= People's Armed Forces Department =

Type of Chinese military body

People's Armed Forces Department (PAFD; 人民武装部) is a type of military department in China that is run by the People's Liberation Army (PLA). PAFDs have been established at the county and township administrative levels and in other large organizations such as state-owned enterprises and schools.

== History ==
Under the leadership of Mao Zedong, People's Armed Forces Departments were established at the county and village level, focusing on recruitment and management of militia. Activities of PAFD units decreased significantly under the leadership of Deng Xiaoping.

== Functions ==
PAFDs are responsible for recruiting personnel for all the armed forces, and recruitment, organization and leadership of local militias. They also manage local light weapons warehouses.
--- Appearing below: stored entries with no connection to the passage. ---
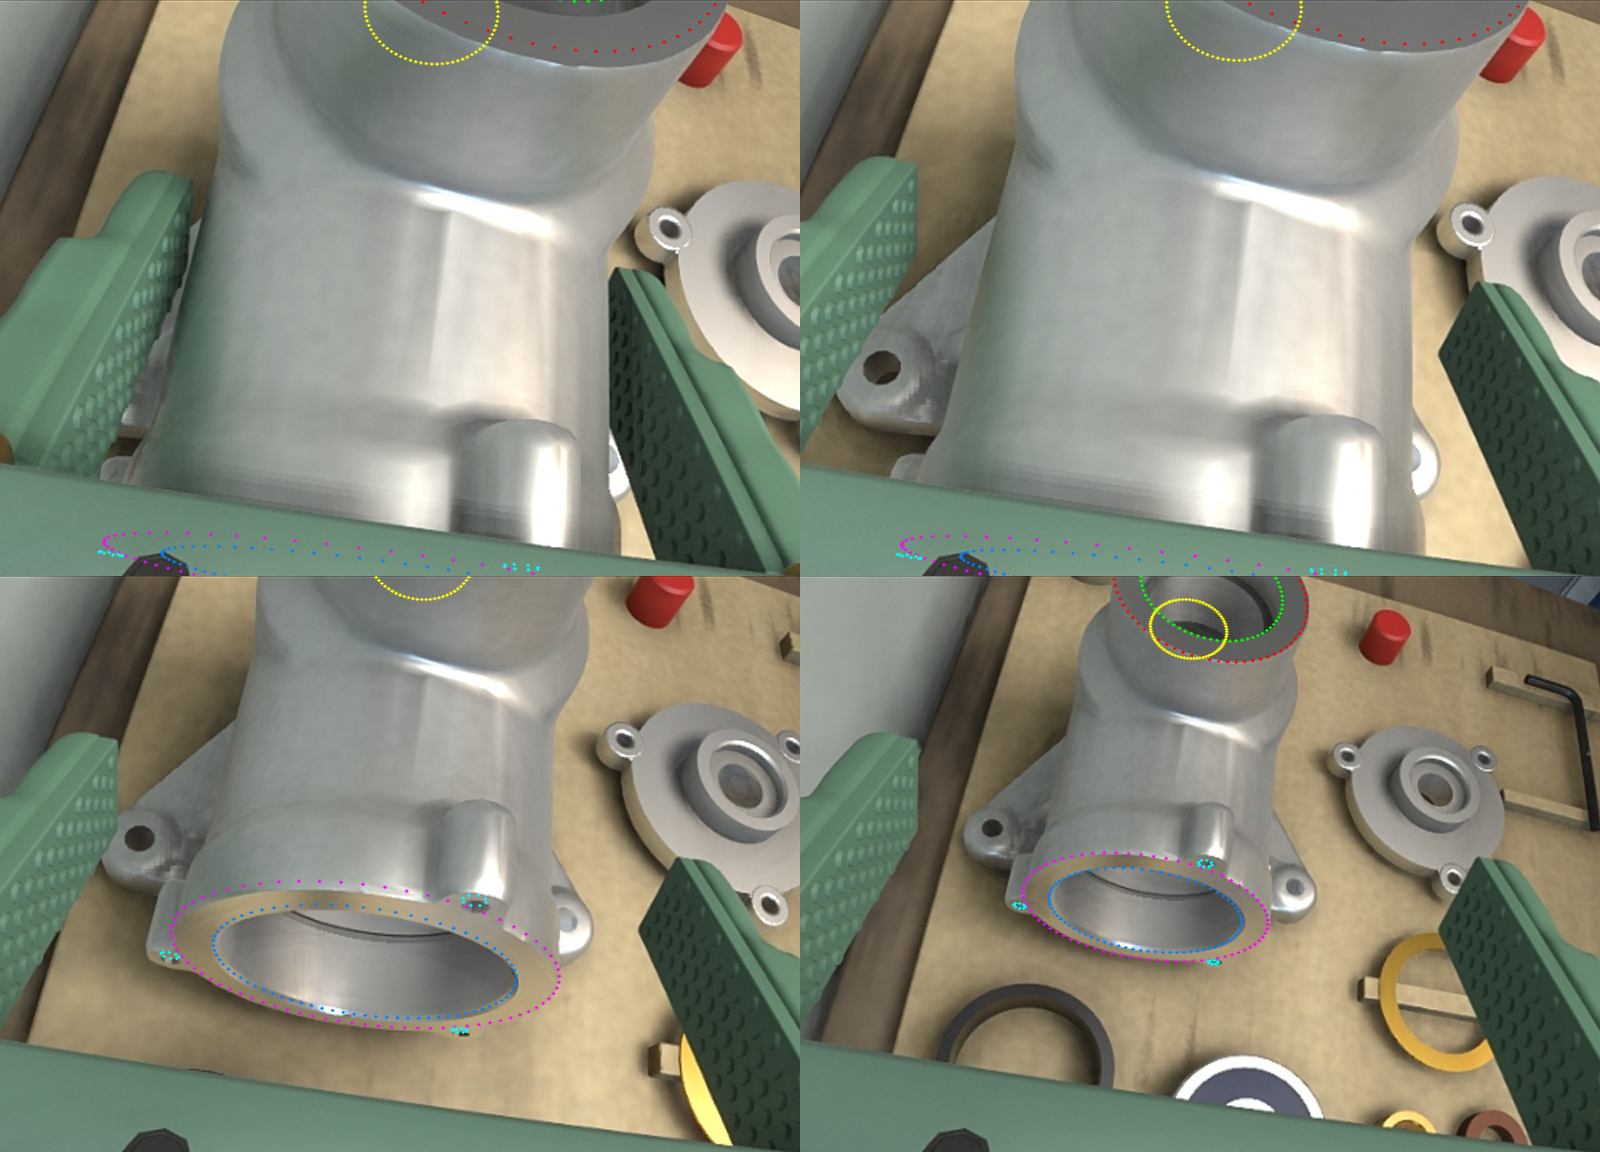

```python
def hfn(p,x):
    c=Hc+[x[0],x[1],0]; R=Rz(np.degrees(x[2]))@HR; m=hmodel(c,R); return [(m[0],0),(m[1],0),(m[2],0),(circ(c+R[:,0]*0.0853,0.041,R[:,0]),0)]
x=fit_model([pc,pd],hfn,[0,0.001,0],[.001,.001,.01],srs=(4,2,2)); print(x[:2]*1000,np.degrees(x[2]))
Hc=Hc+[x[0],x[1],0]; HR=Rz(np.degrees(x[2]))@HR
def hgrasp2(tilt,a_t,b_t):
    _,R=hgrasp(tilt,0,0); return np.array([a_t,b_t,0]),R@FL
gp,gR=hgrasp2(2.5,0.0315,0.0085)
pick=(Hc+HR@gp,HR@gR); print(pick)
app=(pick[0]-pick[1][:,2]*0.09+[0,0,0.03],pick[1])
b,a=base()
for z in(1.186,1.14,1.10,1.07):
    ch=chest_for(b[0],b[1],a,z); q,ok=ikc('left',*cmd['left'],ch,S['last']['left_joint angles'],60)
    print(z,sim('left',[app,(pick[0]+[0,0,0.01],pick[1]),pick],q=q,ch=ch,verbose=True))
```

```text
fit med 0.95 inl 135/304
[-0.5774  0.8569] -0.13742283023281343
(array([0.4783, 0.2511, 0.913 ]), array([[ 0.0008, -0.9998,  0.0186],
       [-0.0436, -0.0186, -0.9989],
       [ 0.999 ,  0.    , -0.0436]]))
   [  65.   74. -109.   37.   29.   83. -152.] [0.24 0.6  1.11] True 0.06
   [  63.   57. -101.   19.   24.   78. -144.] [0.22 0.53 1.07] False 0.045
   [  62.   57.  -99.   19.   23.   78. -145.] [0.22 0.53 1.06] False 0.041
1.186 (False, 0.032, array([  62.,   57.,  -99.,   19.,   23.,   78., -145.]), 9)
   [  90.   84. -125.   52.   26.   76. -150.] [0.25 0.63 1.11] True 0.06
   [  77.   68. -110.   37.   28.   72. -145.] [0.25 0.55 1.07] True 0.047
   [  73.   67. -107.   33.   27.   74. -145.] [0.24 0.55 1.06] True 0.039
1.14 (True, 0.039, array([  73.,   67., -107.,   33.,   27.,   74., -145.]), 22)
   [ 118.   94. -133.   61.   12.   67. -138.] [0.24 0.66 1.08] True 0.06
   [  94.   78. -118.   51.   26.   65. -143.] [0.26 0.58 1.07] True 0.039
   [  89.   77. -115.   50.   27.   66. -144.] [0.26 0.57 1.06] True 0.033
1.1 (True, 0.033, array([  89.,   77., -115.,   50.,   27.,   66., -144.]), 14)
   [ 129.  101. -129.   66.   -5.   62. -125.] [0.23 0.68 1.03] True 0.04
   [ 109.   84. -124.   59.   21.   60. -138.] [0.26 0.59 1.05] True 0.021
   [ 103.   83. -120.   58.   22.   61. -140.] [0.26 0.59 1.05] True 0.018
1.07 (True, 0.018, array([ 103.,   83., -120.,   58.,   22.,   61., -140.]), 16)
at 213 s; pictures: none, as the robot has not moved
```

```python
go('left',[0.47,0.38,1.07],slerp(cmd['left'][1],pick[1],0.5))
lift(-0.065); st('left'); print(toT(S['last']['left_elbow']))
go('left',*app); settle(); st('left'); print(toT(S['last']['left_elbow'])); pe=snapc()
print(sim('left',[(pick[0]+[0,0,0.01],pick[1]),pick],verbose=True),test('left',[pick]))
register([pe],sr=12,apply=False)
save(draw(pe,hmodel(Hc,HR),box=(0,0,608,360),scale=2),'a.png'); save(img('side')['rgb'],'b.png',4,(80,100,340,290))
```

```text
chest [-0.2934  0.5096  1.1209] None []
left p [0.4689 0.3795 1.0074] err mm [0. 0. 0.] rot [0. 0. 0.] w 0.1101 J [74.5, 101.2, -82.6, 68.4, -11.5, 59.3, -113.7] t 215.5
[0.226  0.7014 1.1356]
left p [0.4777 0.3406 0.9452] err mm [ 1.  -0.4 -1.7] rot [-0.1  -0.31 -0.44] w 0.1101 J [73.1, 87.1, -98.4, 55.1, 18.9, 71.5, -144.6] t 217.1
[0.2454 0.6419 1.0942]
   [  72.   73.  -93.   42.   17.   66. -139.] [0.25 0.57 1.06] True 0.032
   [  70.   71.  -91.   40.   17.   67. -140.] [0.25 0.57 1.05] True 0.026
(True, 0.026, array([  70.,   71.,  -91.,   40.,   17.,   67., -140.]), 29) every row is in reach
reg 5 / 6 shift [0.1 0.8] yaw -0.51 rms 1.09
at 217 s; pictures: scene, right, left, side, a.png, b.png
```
PAFD and militia units serve an auxiliary role by helping during natural disasters and emergencies, as well doing propaganda and defense education activities. The People's Armed Forces Departments in border counties may also lead active PLA units such as border defense battalions and border defense companies. The PAFDs have a strong reserve wartime mobilization structure. In wartime, the People's Armed Forces Departments distributed in various places, organizations, and institutions would become the contact and command points for war mobilization on the spot. The county-level People's Armed Forces Department is also one of the six major teams of local administration.

Multiple schools, universities, and state-owned enterprises have established internal People's Armed Forces Departments. The internal units are expected "to work together with grassroots organizations to collect intelligence and information, dissolve and/or eliminate security concerns at the budding stage," according to the People's Liberation Army Daily. PAFD units are staffed by military and civilian employees from local governments.